February 7, 2010
Posted by Shawn Bowers
The Ultimate Riddle
Batman had him backed into a pretty tight corner, but the Riddler, being the Riddler, always had a Plan B.
“Alright, Batman. Listen up. If you can’t solve this riddle, I’ll detonate that entire steam train full of women!”
Batman said nothing in a really menacing way, but he also looked thoughtful. Like real “brain-working” thoughtful.
“Riddle me this,” the Riddler said with a cackle. “Why did the chicken cross the road?”

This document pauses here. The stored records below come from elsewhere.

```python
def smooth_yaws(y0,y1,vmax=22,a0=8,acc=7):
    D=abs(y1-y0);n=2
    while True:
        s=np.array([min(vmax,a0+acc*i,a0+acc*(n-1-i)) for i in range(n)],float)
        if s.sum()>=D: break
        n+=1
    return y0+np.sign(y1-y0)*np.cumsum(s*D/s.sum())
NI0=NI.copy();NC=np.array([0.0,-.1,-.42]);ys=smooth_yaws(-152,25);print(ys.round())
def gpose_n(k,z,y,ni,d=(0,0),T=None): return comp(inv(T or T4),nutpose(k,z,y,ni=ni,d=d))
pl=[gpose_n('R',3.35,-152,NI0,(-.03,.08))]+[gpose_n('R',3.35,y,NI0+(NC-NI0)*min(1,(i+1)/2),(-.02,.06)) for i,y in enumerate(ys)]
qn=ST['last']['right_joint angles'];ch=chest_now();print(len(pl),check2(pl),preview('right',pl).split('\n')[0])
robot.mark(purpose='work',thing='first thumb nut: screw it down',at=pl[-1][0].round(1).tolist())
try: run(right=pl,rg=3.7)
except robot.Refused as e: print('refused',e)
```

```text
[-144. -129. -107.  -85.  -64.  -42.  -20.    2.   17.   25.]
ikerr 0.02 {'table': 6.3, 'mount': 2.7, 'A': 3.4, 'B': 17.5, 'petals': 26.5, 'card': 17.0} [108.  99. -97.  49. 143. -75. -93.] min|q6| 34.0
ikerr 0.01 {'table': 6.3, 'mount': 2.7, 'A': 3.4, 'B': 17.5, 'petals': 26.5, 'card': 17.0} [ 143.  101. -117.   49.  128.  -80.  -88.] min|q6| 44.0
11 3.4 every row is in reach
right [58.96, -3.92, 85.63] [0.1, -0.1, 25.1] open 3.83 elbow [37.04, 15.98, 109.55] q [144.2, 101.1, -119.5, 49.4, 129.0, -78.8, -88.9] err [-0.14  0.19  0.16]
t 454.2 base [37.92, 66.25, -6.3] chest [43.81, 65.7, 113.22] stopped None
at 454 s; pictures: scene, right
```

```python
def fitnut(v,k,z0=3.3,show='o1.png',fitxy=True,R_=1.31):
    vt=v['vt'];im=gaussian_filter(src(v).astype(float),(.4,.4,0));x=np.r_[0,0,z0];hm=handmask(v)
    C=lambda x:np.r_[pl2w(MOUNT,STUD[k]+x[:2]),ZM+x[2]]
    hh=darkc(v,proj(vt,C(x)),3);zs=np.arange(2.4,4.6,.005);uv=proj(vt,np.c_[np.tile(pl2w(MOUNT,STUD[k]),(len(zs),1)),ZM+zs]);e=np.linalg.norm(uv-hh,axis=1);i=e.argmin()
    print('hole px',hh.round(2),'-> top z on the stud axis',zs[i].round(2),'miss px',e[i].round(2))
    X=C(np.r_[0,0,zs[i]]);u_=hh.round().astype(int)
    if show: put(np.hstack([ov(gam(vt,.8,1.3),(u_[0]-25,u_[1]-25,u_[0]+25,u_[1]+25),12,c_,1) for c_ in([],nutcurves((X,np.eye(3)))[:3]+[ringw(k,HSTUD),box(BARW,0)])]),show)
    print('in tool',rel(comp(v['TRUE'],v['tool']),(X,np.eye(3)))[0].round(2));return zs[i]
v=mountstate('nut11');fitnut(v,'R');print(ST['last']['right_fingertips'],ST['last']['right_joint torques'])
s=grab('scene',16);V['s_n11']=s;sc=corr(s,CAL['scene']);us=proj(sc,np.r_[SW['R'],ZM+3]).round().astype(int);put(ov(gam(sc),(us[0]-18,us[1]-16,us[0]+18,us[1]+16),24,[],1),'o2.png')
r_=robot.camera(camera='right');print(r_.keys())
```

Batman let it sit for a moment.
“Ummm…hm. Okay,” he said, coughing a little. “Excuse me. Hang on. Why did the…chicken? Cross the road? Hurm. Uhhhh…no, hang on. Was his brother on the other side? Wait wait wait, no no no, don’t blow it up, that’s not my real answer. Guhhh, think! You got this, Batman. Chicken. Road. Chickenroadddd…that didn’t work. Can I use scrap paper? I’m going to use scrap paper, that’s not cheating. Okay, there’s a chicken and…a…road. Draw the line across there…chicken’s over there…hm. Jesus, what the hell is this riddle? This thing is a doozy! Can I ask questions? Okay, no, I can do this. The chicken technically shouldn’t be by a road because it’s a coop bird, which means someone…left it? But why is it crossing? Is that philosophical? Is the chicken dead and you mean it’s crossing into the afterlife? That’s probably too morbid. Ugh! This riddle! Ummm…okay, I’m going to go with…uh…”
Batman bit his thumb and squinched his eyebrows.
“The chicken was…getting lunch?”
Two hundred and fourteen women were found dead next to a bunch of burning hot steel train scraps later that morning.